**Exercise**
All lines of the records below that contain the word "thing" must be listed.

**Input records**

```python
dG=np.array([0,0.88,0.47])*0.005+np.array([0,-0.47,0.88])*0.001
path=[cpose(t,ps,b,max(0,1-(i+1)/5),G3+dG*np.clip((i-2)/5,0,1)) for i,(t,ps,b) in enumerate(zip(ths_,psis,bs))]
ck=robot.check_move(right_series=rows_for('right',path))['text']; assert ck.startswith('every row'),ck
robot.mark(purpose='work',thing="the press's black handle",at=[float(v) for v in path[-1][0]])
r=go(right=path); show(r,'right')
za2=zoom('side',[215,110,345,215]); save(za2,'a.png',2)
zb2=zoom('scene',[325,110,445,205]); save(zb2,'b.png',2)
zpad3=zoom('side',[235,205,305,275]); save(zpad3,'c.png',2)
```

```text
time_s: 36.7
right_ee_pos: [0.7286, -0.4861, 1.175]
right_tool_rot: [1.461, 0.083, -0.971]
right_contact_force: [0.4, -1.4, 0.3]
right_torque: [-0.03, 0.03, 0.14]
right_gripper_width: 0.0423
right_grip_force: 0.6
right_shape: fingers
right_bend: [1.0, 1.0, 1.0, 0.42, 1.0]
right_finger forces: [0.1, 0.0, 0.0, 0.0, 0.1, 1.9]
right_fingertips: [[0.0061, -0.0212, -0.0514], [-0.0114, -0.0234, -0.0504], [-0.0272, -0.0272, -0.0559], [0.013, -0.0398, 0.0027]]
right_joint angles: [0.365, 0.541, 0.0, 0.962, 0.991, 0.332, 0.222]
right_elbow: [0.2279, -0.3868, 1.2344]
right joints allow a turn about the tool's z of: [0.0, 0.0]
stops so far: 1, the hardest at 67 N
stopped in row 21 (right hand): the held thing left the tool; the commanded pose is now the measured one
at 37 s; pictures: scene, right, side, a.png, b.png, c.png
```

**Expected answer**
robot.mark(purpose='work',thing="the press's black handle",at=[float(v) for v in path[-1][0]])
stopped in row 21 (right hand): the held thing left the tool; the commanded pose is now the measured one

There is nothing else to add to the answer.